Ты уже не слышишь голос, что спокойно рассказывает леденящую душу историю, не пытаешься проследить последовательность шагов по доске, по тонкому льду под ногами —, но ты уже живешь этой историей. Это всё та же сказка, что рассказывал старик-наставник. Всё та же история, что из уст в уста передается по всему Леднику, перекладываясь в различных, зачастую противоречащих друг другу пересказах.
Но ты уже не слышишь слов:
Видишь не перед мысленным взором, который, по детской наивности, так сглаживает острые углы. Нет, видишь перед собой как наяву. И каждый шаг по замерзшей доске — как твой собственный. Каждая перестановка — как один маленький фрагмент, одна маленькая сцена в огромном паззле истории. Чья-то небольшая драма. Чья-то собственная правда.
Чья-то жизнь, в один миг ставшая слишком короткой.
Два чёрных силуэта на фоне чёрно-белого марева. Испуганная, замерзшая и потерявшаяся, девчушка отползает в сторону, прочь от сражающихся. В кромешном мраке зимней ночи и за белоснежной завесой ничего не видать. Ей жутко, ей страшно, она плачет, но слезы замерзают прямо на лице: тут стало слишком холодно. Слишком… холодно. Звон оружия, крики, и чей-то околевший труп на пути, рассеченный напополам — и замерзшим взглядом смотрящий в небо, на котором полыхает жуткое, нереально яркое сияние.
Первая фигура падает, рассыпаясь в ледяную крошку, пылью сметаемую с доски. Нет крови, но в память намертво въедаются выражения лиц фигурок. Марионеток, которые не знают, что их бал правит кто-то другой, что совсем не они решают свои судьбы. Для которых есть только их малая реальность, в которой происходит последний их бой насмерть на сумасшедшем морозе, где температуры давно уже улетели в минус, непригодный для жизни…
Лишь чьи-то руки в последний момент подхватывают её, и слабое тепло заставляет открыть глаза, чтобы увидеть обеспокоенный взгляд брата…
Ещё живого.
Где-то за стенами воет-плачет, надрывается вьюга, а маленький спектакль в театре ледяных статуэток все идет, завораживая взгляд, пугая и восхищая одновременно.

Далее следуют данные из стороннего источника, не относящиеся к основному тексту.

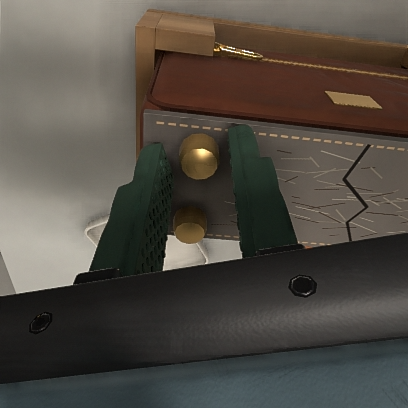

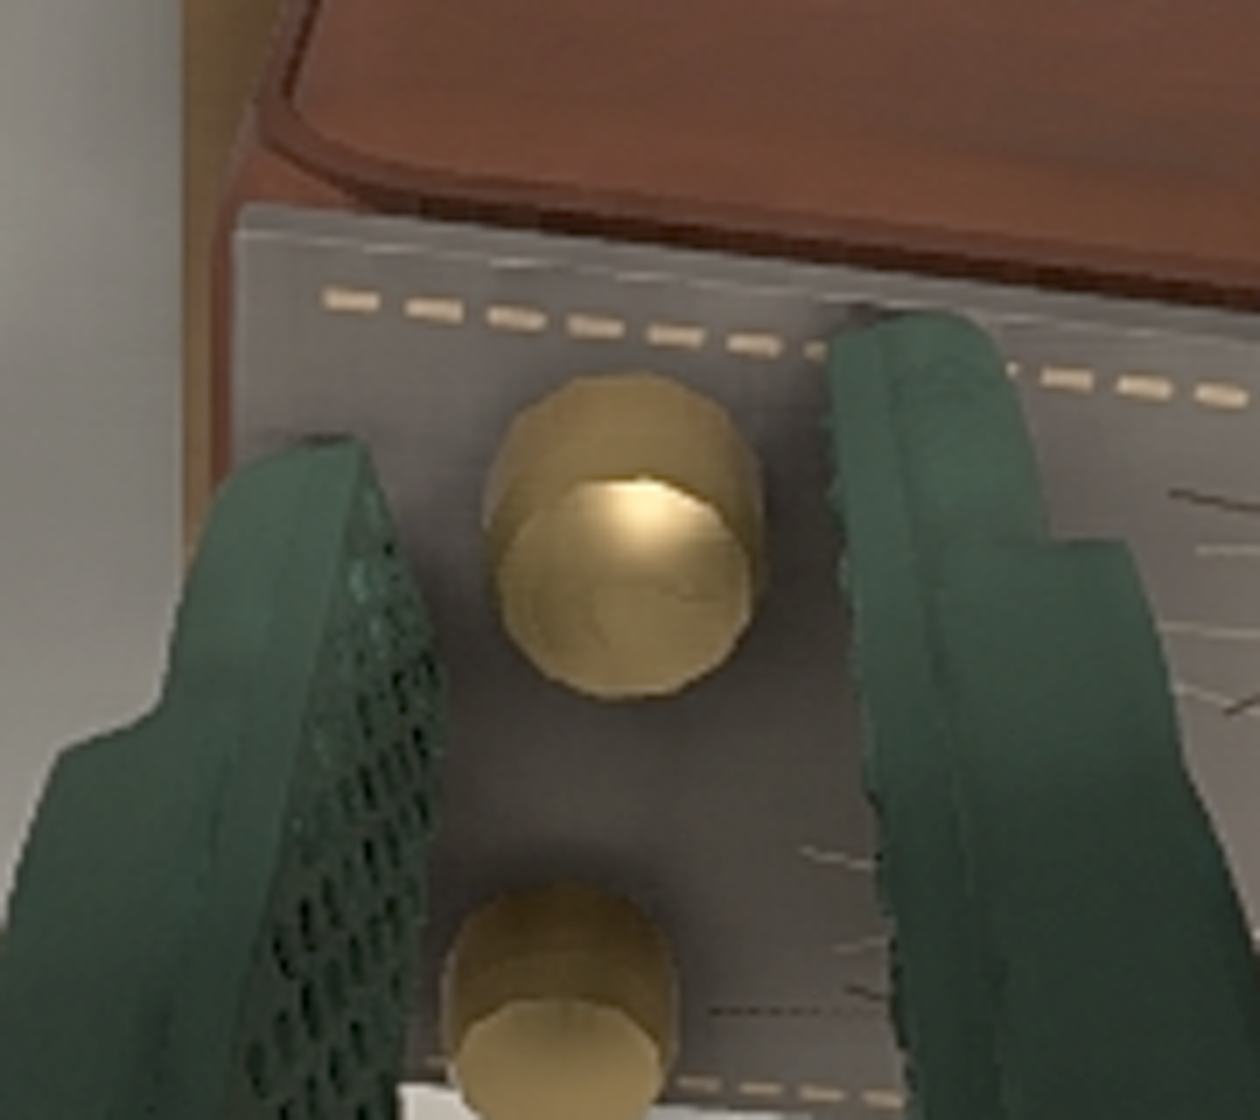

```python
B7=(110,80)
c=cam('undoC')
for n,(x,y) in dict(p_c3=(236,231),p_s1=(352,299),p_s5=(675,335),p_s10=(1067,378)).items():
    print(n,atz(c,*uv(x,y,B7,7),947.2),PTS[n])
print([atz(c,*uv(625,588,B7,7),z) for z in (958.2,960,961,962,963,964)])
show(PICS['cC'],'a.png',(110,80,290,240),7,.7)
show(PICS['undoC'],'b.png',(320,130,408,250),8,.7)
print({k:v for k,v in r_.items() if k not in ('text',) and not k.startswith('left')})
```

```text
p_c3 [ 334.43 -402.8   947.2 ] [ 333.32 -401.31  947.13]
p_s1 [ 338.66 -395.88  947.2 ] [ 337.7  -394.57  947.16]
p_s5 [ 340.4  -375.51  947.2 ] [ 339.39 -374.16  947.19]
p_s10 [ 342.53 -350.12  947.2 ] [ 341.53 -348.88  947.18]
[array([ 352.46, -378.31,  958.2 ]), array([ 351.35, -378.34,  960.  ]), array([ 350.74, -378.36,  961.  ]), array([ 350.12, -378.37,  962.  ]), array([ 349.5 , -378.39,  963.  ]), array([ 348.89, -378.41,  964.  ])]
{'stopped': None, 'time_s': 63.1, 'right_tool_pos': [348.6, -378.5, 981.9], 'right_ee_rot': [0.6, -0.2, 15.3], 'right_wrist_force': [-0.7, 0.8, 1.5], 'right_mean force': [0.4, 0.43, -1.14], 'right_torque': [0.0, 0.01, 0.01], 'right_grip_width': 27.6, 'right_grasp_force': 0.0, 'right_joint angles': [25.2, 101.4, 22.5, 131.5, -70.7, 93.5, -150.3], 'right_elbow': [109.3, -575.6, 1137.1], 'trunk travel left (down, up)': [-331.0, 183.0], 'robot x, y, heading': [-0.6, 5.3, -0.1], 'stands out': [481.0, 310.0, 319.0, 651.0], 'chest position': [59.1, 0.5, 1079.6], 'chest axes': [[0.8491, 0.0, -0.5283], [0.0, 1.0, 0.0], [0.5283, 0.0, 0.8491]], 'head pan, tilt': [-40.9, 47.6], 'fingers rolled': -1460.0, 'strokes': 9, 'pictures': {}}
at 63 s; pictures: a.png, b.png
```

Рилай уже не осознает, что сама передвигает фигурки, что она сама складывает этот безумный ледяной узор, освещаемый лишь тлеющими бликами от камина. Складывает, словно бумажные фигурки оригами, что так любила поджигать её сестра, хохоча, когда те сгорали прямо в руках Рилай…
Фигурка за фигуркой рассыпаются, разбиваются, тают, — уходят одна за другой с доски чьи-то небольшие, но ненадолго ставшие столь настоящими, жизни, оставляя за собой слезы, волнение, ужас. А иногда — просто грустный смех и внутреннее смятение от того, насколько же нелепо и глупо оборвалась чья-то жизнь, закончившись снежной пылью, затерявшейся по сугробам.
Лич продолжает говорить. Рилай его слушает, но давно не слышит самих слов…, но видит, слышит — чувствует — всё так, словно она там, внутри этого водоворота…
Она не верит, не хочет верить в то, что всё это наяву. Хочет уснуть — и проснуться потом в своей уютной комнате, увидеть яркий свет за окном, услышать голос матери, говорящий, что всё хорошо, что-то был всего лишь плохой сон.
Но всё вокруг настоящее, всё до абсолютной абсурдной нереальности реальное. И всё чудится ей голос, преследующий её по пятам, тихий шёпот, вкрадчивый и мягкий, просящий обернуться…
Рилай не замечает, как медленно идет трещинами доска, словно бы сейчас сломается, как тонкий лед, обрушив оставшиеся фигурки в холодную воду, из которой в мир вырвется что-то другое… что-то по-настоящему ужасное.